Literature DB >> 24801167

Med1 subunit of the mediator complex in nuclear receptor-regulated energy metabolism, liver regeneration, and hepatocarcinogenesis.

Yuzhi Jia1, Navin Viswakarma, Janardan K Reddy.   

Abstract

Several nuclear receptors regulate diverse metabolic functions that impact on critical biological processes, such as development, differentiation, cellular regeneration, and neoplastic conversion. In the liver, some members of the nuclear receptor family, such as peroxisome proliferator-activated receptors (PPARs), constitutive androstane receptor (CAR), farnesoid X receptor (FXR), liver X receptor (LXR), pregnane X receptor (PXR), glucocorticoid receptor (GR), and others, regulate energy homeostasis, the formation and excretion of bile acids, and detoxification of xenobiotics. Excess energy burning resulting from increases in fatty acid oxidation systems in liver generates reactive oxygen species, and the resulting oxidative damage influences liver regeneration and liver tumor development. These nuclear receptors are important sensors of exogenous activators as well as receptor-specific endogenous ligands. In this regard, gene knockout mouse models revealed that some lipid-metabolizing enzymes generate PPARα-activating ligands, while others such as ACOX1 (fatty acyl-CoA oxidase1) inactivate these endogenous PPARα activators. In the absence of ACOX1, the unmetabolized ACOX1 substrates cause sustained activation of PPARα, and the resulting increase in energy burning leads to hepatocarcinogenesis.

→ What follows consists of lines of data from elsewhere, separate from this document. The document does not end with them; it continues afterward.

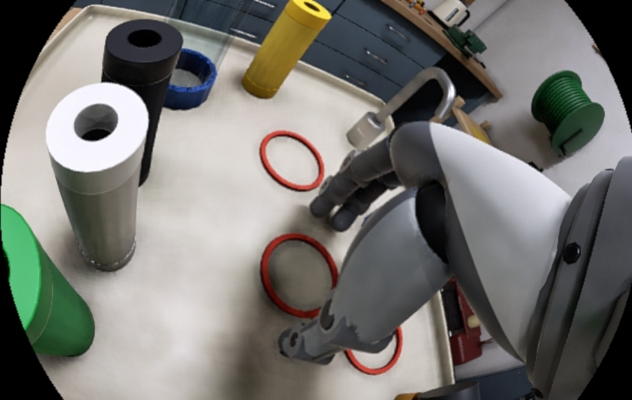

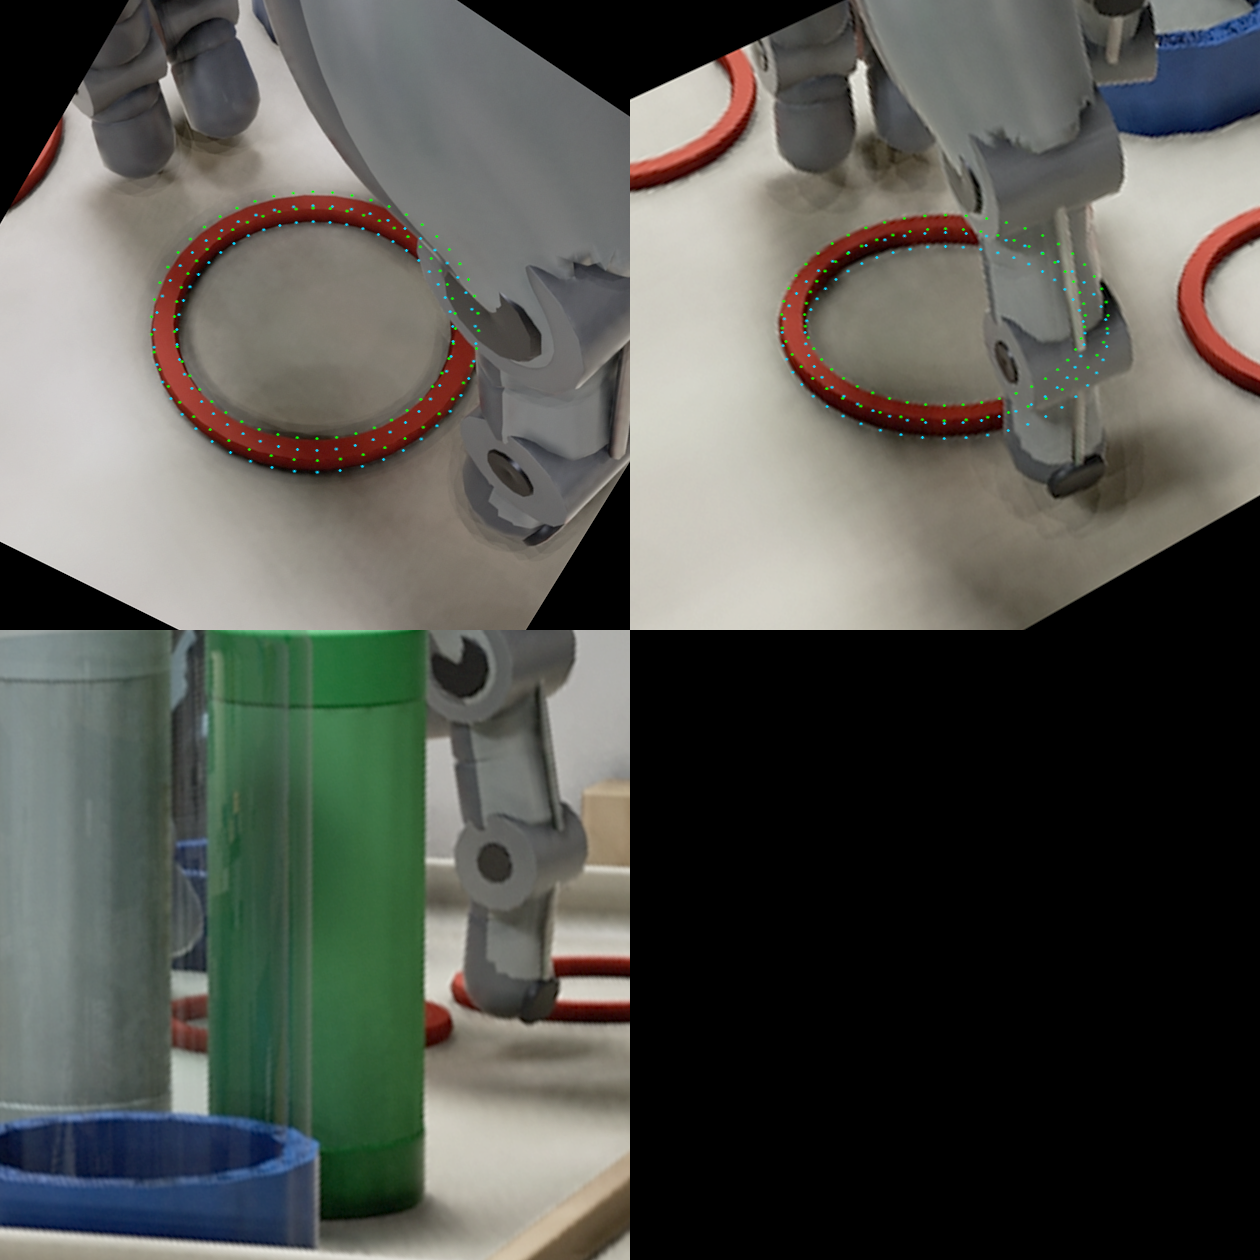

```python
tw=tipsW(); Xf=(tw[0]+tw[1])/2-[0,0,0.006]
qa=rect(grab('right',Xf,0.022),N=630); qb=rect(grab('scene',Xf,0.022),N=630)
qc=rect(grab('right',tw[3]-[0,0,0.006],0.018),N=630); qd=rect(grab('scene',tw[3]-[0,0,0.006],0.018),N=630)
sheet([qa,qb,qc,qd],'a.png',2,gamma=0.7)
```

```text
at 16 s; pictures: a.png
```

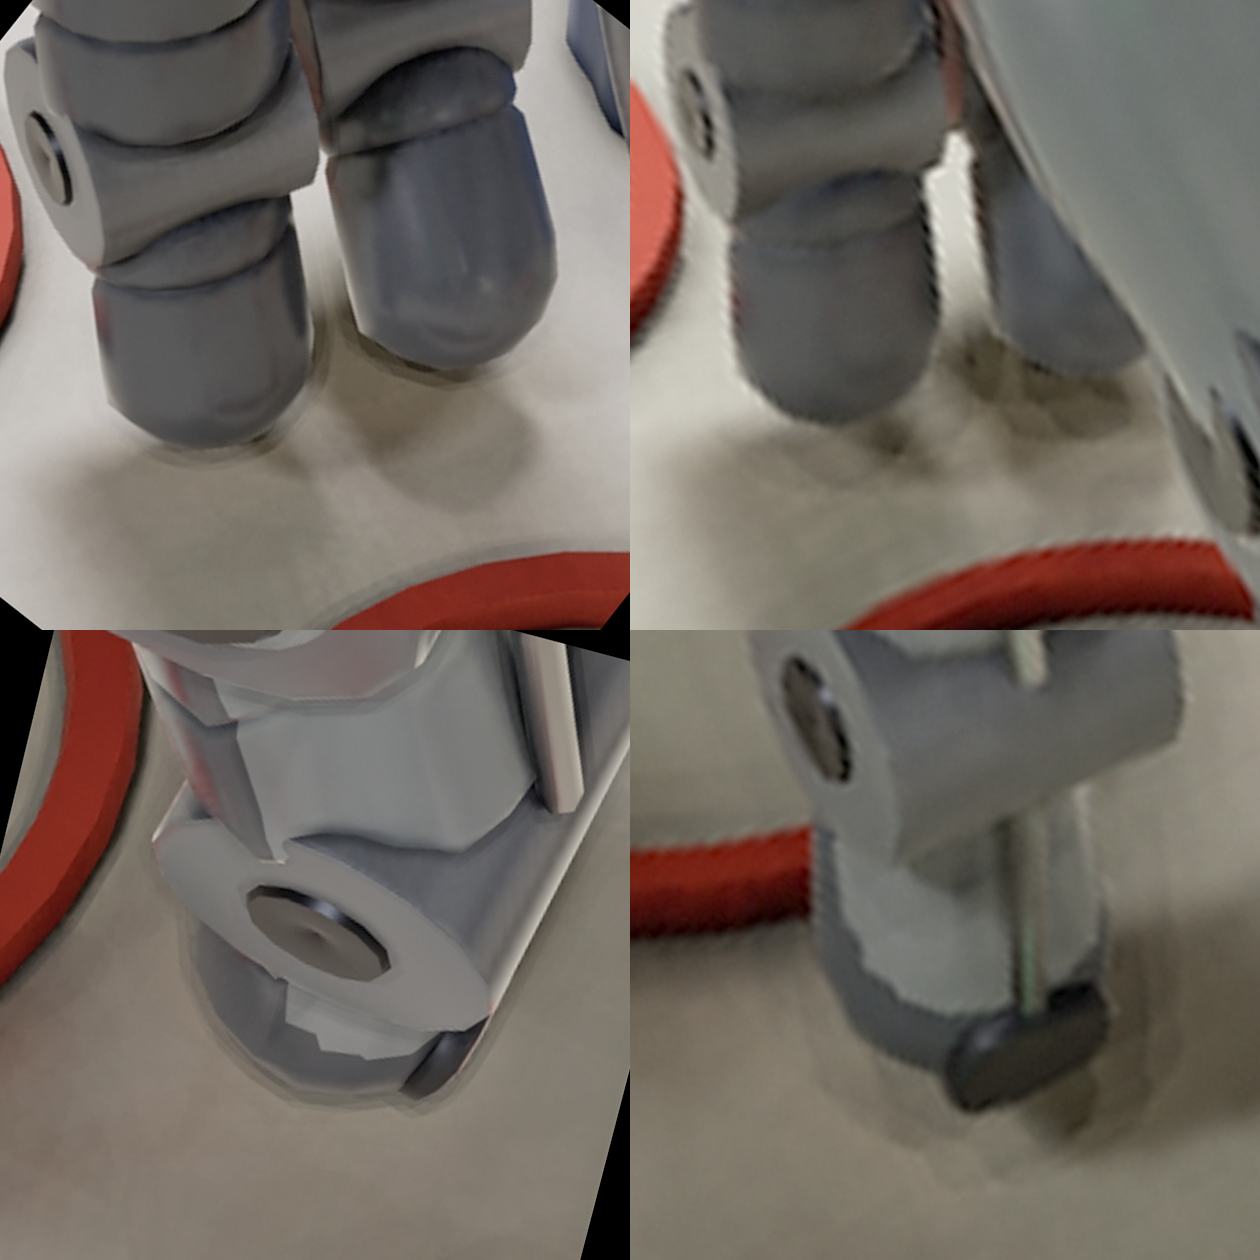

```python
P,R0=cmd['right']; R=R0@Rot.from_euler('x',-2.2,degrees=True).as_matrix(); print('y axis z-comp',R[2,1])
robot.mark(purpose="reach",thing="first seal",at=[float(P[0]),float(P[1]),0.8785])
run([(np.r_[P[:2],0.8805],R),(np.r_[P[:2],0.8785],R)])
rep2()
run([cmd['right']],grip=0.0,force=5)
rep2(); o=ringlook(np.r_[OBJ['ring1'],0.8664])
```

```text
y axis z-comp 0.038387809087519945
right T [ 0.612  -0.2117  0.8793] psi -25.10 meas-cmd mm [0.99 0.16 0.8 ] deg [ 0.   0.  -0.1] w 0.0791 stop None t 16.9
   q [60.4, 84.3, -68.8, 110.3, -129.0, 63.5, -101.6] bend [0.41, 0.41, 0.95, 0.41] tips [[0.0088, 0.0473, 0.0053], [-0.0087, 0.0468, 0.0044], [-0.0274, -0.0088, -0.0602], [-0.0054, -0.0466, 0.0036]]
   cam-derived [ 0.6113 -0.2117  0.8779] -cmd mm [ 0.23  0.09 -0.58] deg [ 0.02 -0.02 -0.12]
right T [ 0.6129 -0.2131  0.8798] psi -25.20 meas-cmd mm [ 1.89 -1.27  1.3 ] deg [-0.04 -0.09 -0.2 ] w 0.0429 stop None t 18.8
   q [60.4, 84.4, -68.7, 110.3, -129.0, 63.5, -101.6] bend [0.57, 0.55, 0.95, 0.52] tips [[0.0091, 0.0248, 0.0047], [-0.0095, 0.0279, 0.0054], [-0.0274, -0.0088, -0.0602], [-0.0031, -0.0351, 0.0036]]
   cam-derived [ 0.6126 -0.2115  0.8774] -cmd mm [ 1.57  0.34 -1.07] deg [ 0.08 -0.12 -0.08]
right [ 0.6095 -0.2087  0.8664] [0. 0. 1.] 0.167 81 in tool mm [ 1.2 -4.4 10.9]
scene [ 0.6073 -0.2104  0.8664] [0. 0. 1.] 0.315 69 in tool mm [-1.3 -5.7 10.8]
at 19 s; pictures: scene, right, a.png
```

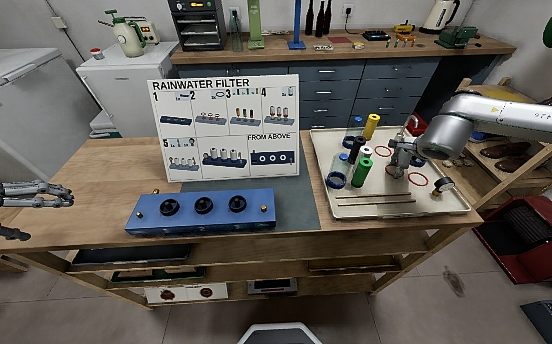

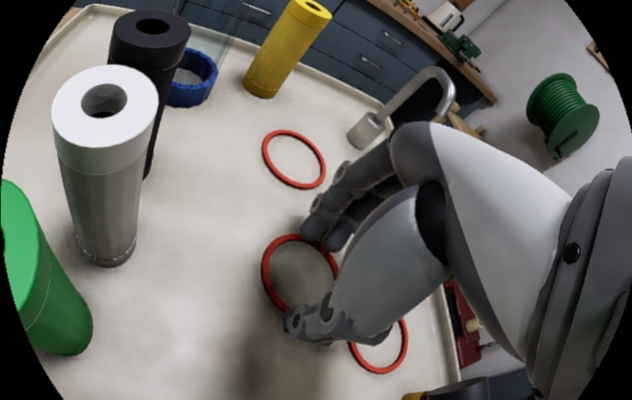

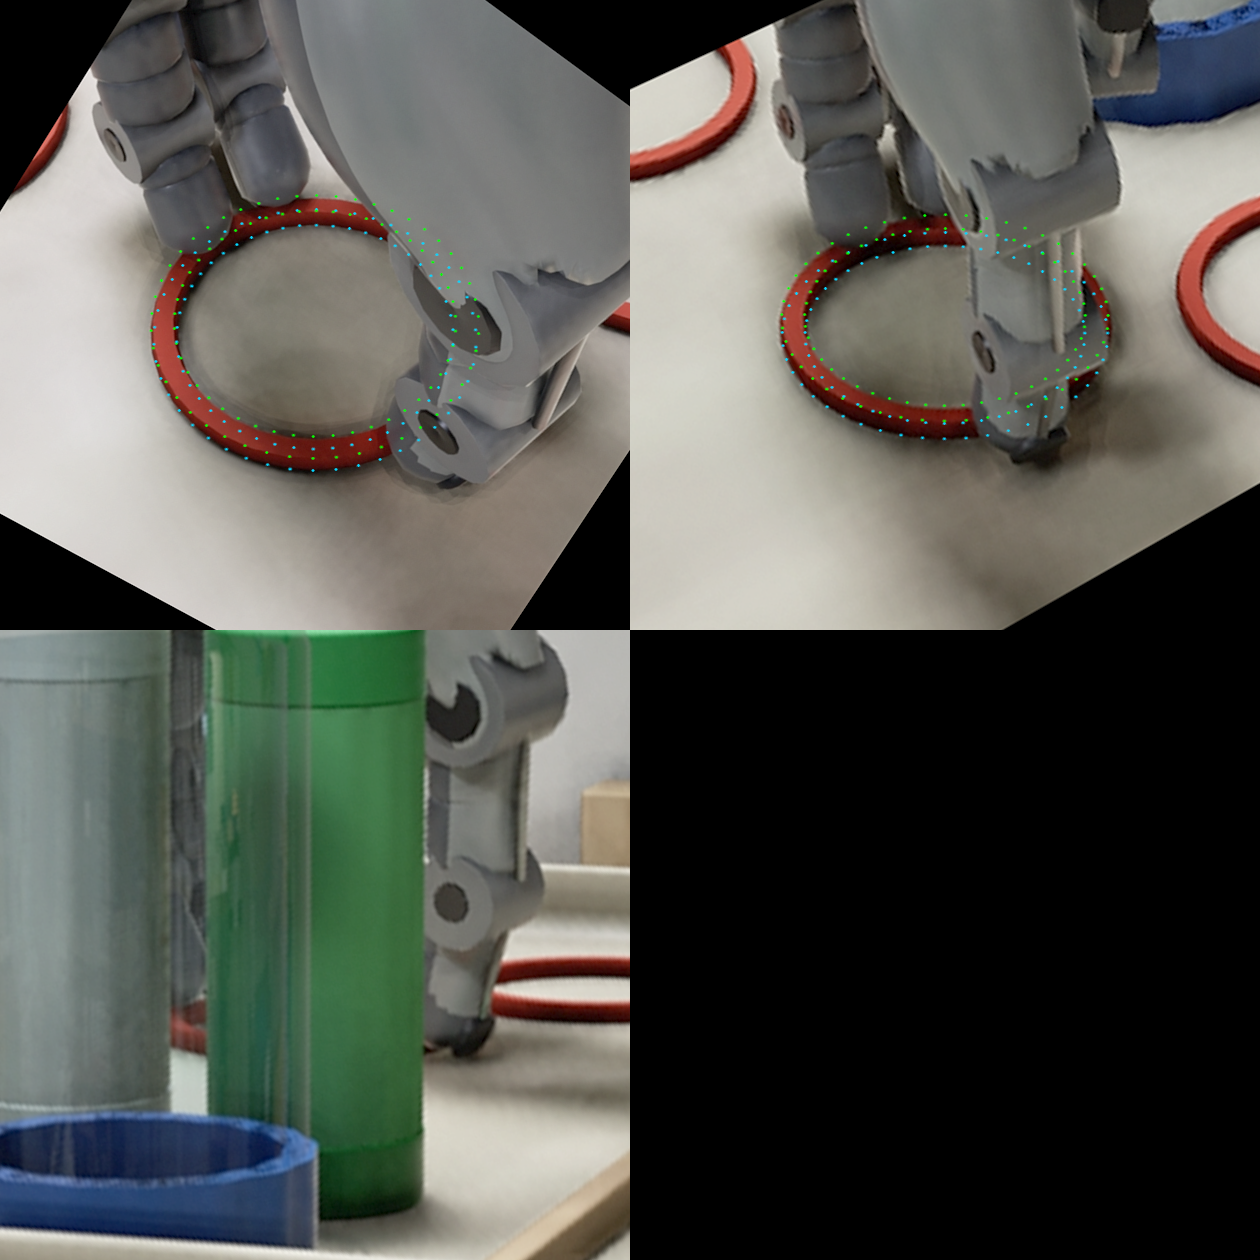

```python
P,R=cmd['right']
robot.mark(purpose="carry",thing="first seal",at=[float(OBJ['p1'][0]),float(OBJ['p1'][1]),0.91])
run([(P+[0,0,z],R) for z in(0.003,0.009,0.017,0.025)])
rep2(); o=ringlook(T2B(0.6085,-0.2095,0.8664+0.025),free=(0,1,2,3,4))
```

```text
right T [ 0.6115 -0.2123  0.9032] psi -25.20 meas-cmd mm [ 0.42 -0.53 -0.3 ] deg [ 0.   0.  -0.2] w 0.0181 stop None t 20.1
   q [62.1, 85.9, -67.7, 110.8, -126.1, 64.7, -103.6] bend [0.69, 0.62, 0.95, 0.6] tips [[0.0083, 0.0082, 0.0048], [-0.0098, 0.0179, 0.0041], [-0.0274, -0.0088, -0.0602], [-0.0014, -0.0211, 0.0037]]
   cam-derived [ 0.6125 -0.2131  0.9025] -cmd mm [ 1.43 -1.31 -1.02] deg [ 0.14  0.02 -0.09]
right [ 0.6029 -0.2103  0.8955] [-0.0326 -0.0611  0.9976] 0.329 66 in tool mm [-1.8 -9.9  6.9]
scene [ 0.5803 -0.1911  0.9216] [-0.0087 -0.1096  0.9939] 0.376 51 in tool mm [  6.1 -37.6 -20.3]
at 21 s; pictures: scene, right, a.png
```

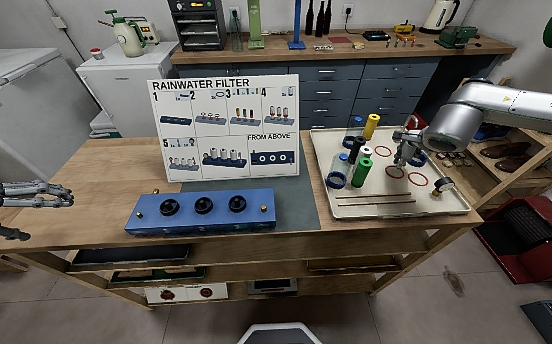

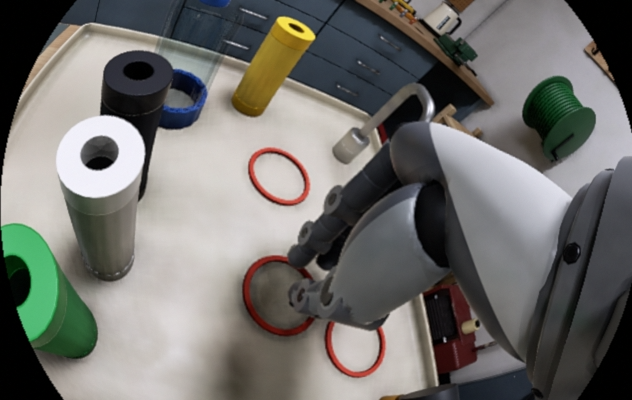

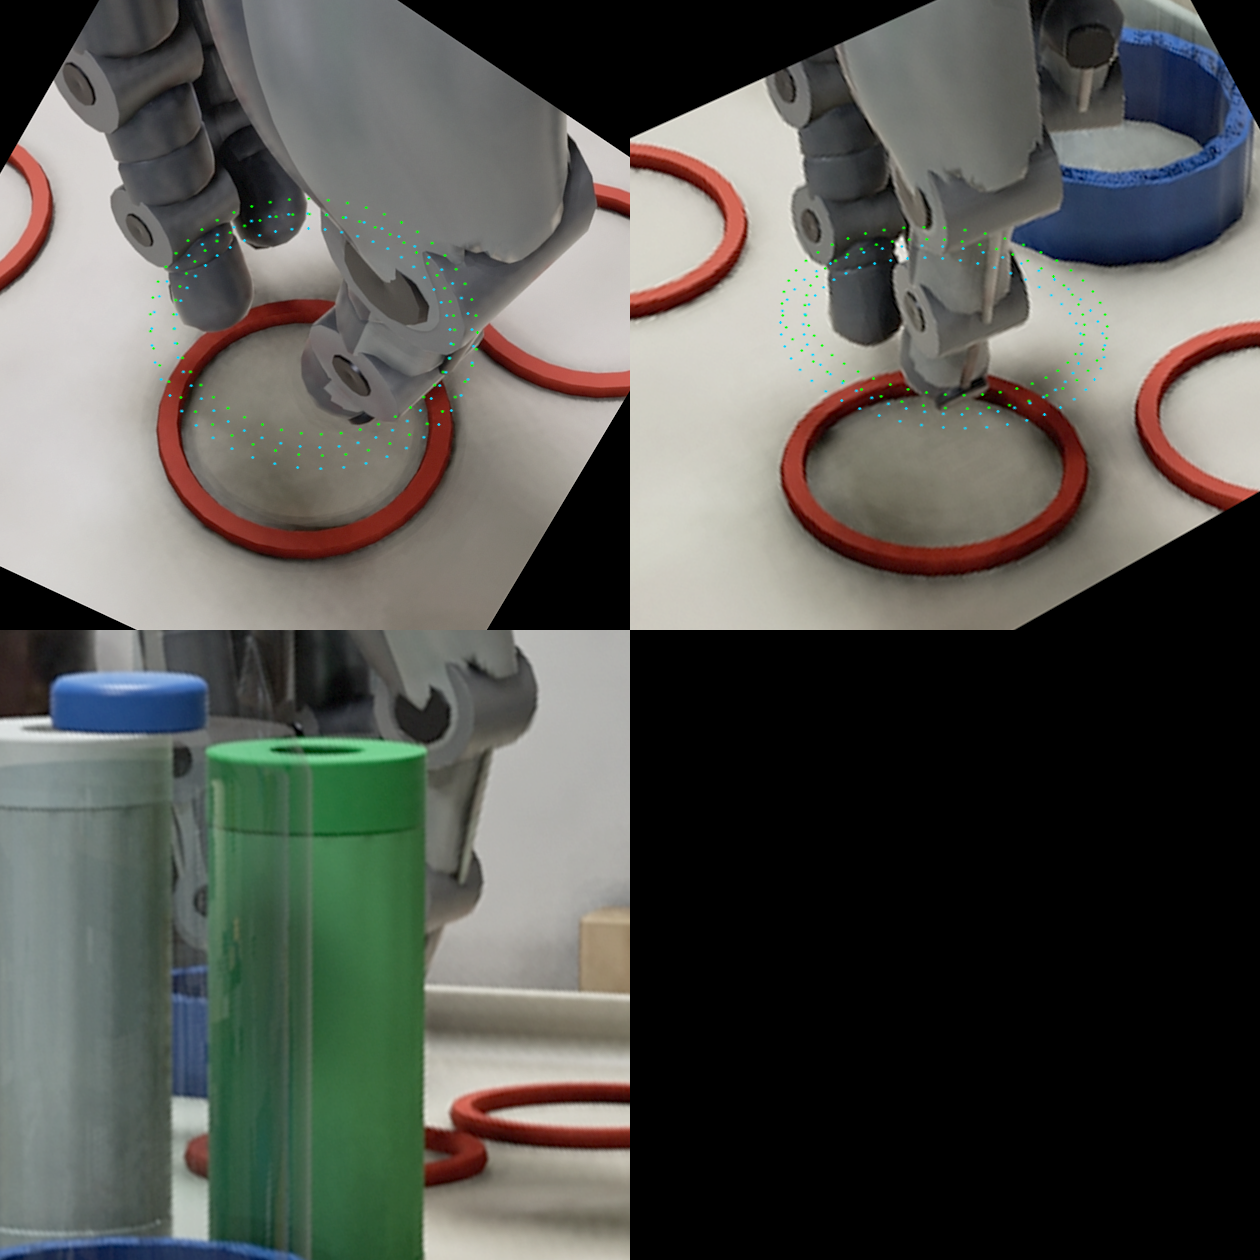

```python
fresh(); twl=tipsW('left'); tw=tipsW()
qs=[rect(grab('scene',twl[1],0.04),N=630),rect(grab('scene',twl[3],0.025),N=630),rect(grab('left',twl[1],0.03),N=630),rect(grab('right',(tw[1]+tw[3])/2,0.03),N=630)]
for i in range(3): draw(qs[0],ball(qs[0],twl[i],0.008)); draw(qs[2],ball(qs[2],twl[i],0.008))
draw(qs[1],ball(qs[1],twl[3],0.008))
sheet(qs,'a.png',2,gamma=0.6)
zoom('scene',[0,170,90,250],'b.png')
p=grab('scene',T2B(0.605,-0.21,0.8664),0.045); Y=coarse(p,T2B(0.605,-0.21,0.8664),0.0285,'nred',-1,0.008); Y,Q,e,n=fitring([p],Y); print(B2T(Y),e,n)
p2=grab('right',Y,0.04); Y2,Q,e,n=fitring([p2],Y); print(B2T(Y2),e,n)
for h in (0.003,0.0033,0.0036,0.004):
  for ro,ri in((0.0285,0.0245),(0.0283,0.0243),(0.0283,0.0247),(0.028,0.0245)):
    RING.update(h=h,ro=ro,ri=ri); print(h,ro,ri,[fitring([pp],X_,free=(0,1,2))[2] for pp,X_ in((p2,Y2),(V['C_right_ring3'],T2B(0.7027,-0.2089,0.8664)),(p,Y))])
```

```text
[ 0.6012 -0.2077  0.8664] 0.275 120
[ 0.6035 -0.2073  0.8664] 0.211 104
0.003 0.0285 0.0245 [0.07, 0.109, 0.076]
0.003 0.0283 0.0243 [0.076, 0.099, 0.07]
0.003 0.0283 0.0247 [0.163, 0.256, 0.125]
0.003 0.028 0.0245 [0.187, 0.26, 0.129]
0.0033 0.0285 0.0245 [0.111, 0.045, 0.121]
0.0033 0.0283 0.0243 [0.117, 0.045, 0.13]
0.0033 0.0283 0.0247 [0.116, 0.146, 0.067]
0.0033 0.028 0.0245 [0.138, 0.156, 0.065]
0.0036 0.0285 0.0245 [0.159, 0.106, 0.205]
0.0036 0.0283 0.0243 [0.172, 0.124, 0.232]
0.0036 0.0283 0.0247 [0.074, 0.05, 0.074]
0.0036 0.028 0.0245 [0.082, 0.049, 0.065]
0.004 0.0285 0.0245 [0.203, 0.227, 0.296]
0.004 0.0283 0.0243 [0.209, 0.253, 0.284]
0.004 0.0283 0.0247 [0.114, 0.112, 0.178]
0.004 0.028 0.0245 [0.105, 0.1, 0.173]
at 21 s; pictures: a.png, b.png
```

Ligand-activated nuclear receptors recruit the multisubunit Mediator complex for RNA polymerase II-dependent gene transcription. Evidence indicates that the Med1 subunit of the Mediator is essential for PPARα, PPARγ, CAR, and GR signaling in liver. Med1 null hepatocytes fail to respond to PPARα activators in that these cells do not show induction of peroxisome proliferation and increases in fatty acid oxidation enzymes. Med1-deficient hepatocytes show no increase in cell proliferation and do not give rise to liver tumors. Identification of nuclear receptor-specific coactivators and Mediator subunits should further our understanding of the complexities of metabolic diseases associated with increased energy combustion in liver.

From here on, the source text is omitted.